La periodista, joven, luminosa y un tanto porteña para nuestro gusto provinciano, se paró frente al rancho maltrecho de Conrado Asselborn, un ermitaño que vivía desde hacía décadas en Cabo Vírgenes, ese pedazo de tierra que parece caerse al mar y donde sopla un viento tan cabrón que te afloja las ideas. La notera, buscando el testimonio humano que justificara su gasto de viáticos, le preguntó con cara de compasión:


—Don Conrado, ¿es muy dura la vida acá, en soledad?


Y ahí fue cuando el viejo, que hacía rato que no veía a una mina tan joven y atractiva, le clavó los ojos, se agarró la entrepierna con picardía y le largó:


—¿Dura? ¿Essssssta está dura.


Yo, que estaba tomando la merienda frente al tele, escupí todo. Mi viejo largó una carcajada. Mi vieja se horrorizó. Y yo entendí que en este mundo hay respuestas que valen más que mil informes antropológicos.


Conrado Asselborn no era un personaje más. Era el personaje. El último buscador de oro de la Patagonia. Un tipo que encaró al viento de frente, al frío de costado, a la soledad como sombra, y a las promesas que nunca llegaron del otro lado del Estrecho. Nació en Entre Ríos, tierra de cuchillos y chamamé, y se fue buscando Ushuaia, pero terminó encontrando su rincón en Cabo Vírgenes, donde la tierra se vuelve leyenda y el mar escupe fantasmas.


En ese pedazo de historia enterrado al sur del sur, cerca de donde alguna vez Pedro Sarmiento de Gamboa fundó la primera ciudad española de la Patagonia —La Ciudad del Nombre de Jesús— y donde todos murieron de hambre y frío, Conrado resistió cuarenta años solo, cazando el oro que el mar escupía cuando se retiraba la marea.

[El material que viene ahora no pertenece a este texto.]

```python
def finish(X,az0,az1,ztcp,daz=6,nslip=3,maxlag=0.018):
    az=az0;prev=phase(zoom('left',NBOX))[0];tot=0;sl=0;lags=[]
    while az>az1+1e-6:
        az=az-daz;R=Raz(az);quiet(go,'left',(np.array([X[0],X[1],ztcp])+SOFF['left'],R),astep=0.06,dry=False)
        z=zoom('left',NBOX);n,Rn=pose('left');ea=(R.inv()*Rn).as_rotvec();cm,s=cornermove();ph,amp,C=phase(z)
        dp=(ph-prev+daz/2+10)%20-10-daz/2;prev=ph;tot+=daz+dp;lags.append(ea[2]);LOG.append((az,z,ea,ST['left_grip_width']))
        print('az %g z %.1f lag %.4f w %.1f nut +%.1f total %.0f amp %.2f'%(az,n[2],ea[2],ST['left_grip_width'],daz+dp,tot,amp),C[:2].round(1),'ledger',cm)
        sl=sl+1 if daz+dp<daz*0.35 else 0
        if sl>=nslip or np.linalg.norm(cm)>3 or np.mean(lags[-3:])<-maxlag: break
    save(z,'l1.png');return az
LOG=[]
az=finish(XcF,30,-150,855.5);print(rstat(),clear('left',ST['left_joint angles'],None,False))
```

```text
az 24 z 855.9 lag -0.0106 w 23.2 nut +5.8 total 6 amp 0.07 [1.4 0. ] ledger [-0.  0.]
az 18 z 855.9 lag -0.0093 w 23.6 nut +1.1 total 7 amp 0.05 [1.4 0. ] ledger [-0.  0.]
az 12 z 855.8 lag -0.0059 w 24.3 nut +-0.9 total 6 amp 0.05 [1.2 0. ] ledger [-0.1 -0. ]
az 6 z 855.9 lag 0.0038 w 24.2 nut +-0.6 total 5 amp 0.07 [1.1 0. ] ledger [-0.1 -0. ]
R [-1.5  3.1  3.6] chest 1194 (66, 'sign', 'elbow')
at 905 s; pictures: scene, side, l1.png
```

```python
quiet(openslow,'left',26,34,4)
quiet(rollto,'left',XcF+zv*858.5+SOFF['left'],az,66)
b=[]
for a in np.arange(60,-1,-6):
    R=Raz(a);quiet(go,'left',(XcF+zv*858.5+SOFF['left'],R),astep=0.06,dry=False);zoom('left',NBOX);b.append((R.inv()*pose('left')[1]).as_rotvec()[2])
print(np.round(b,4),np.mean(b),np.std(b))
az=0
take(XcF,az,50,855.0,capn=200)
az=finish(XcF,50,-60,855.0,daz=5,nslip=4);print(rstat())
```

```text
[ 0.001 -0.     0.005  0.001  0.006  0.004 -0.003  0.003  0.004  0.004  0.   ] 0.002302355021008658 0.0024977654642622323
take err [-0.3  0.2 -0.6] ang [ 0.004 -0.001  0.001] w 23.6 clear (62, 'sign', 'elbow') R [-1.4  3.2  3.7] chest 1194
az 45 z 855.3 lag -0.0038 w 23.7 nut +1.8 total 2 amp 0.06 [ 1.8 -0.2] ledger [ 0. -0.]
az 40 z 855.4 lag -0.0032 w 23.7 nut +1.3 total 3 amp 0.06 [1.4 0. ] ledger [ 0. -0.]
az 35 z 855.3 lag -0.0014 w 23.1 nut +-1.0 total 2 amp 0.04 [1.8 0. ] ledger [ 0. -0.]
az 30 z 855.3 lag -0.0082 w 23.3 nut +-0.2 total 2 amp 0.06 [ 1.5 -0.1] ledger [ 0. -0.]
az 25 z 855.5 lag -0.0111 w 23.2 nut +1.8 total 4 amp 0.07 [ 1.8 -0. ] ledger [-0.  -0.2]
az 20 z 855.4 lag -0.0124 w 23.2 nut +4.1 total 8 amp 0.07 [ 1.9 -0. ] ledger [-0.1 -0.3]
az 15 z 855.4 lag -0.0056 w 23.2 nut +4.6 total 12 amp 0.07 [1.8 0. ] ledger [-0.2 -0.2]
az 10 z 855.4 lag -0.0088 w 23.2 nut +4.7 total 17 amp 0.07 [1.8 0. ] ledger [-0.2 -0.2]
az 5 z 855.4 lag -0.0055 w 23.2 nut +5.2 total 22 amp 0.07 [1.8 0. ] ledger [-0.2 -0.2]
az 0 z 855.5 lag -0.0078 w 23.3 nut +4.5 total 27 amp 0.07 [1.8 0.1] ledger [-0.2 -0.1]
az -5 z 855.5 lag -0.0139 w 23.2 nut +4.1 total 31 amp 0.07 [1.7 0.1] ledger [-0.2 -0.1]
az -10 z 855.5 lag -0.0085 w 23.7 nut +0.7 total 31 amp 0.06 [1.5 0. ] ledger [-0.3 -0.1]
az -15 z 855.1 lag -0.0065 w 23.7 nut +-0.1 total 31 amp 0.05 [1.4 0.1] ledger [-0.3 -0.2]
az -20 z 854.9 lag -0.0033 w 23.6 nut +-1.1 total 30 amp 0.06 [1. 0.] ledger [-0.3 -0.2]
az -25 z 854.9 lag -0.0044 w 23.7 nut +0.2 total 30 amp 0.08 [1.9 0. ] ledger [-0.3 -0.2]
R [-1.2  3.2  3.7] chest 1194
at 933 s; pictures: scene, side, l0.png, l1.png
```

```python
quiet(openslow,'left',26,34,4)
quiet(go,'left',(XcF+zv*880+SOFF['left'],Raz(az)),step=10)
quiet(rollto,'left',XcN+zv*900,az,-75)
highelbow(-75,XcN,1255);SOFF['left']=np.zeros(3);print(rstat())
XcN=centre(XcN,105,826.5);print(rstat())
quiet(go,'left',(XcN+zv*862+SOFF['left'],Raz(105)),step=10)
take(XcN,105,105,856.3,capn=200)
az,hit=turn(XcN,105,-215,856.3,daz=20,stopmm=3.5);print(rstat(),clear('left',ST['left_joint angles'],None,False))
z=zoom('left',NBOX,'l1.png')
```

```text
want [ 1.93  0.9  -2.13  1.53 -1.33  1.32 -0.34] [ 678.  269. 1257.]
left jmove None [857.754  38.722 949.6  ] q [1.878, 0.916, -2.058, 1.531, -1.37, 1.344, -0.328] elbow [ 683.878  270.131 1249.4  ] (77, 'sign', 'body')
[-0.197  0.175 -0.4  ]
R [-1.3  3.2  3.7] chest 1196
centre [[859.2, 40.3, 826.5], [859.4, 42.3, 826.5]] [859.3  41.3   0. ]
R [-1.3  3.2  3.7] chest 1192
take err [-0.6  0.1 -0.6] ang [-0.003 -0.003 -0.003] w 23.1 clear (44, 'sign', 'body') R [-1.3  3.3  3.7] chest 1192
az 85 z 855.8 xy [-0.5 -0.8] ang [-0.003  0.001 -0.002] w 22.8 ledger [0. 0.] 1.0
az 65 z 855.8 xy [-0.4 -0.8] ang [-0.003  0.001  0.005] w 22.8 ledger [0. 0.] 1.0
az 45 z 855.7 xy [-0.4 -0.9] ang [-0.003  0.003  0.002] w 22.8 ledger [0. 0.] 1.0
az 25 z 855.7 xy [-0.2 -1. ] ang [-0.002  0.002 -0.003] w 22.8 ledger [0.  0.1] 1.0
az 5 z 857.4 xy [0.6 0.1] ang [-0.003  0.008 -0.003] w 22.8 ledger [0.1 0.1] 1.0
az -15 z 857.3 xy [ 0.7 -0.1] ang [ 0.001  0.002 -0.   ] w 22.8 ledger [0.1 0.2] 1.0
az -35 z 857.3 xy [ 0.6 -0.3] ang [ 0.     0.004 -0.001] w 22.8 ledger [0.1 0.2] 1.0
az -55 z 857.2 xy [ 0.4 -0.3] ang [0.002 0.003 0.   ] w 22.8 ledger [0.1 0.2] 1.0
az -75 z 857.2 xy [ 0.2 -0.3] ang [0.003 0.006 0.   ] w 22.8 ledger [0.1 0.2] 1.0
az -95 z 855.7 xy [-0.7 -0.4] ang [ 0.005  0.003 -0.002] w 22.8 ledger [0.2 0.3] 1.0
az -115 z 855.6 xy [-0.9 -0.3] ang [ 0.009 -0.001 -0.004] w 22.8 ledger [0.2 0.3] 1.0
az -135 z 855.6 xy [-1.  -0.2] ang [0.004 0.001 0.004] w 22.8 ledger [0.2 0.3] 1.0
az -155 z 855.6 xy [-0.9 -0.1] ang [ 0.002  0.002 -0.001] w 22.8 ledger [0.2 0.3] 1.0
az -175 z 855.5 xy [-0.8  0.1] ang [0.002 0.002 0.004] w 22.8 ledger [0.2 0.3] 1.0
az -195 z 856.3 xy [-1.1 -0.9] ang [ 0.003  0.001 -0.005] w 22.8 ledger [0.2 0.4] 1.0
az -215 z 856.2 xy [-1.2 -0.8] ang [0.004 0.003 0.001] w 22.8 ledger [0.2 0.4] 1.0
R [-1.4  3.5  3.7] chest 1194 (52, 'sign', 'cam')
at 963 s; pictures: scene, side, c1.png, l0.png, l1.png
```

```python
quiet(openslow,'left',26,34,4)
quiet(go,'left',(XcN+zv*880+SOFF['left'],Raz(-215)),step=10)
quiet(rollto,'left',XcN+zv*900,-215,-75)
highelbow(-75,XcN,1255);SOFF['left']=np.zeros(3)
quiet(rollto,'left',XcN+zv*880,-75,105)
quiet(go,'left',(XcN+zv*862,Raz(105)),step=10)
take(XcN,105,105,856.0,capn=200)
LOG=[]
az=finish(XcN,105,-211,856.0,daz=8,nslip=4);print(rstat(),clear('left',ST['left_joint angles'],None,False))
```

Fue soldado, estibador, gendarme, minero, guardaespaldas de borrachos y patrón de sí mismo. Su historia parece concebida por algún escritor con debilidad por los personajes recios. Tenía muñecas de ñandubay y una determinación que asustaba. "Cuando la cosa se ponga grave, sé muy bien lo que tengo que hacer", dijo una vez. Y lo hizo: el 11 de mayo de 1992 se quitó la vida en su rancho del fin del mundo.


Sus restos descansan ahí, en Cabo Vírgenes, junto a los españoles del 1584, a los náufragos sin tumba y a los que no pudieron con el viento. Pero su frase, esa mezcla de humor, calentura y ternura brutal, quedó dando vueltas por años en mi recuerdo.


Cada vez que el mundo me parece inhóspito, cada vez que me siento lejos de todo, me acuerdo de Don Asselborn. Del viejo que se bancó décadas de viento sin wifi ni gas, que buscó oro en los acantilados y que cuando le pusieron una cámara en la cara no respondió con un lamento, sino con una broma.


Hay algo muy profundo en eso. Porque mientras todos esperaban que se quebrara, él salió con los tapones de punta. Fue su forma de decir que estaba vivo. Que en su mundo, aunque solo, aún quedaban ganas de cagarse de risa.


Conrado Asselborn, el último buscador de oro de la Patagonia, el hombre que miró al abismo y le devolvió una carcajada obscena. Ojalá algún día le levanten una estatua ahí, en Cabo Vírgenes, con la mano en la entrepierna y una sonrisa torcida. Porque algunos héroes no pelean con espadas. Algunos pelean con humor, dignidad y una terquedad invencible.


Y cuando los demás se van, ellos se quedan. Porque no son ellos los que están solos. Somos nosotros los que estamos perdidos entre tanta gente.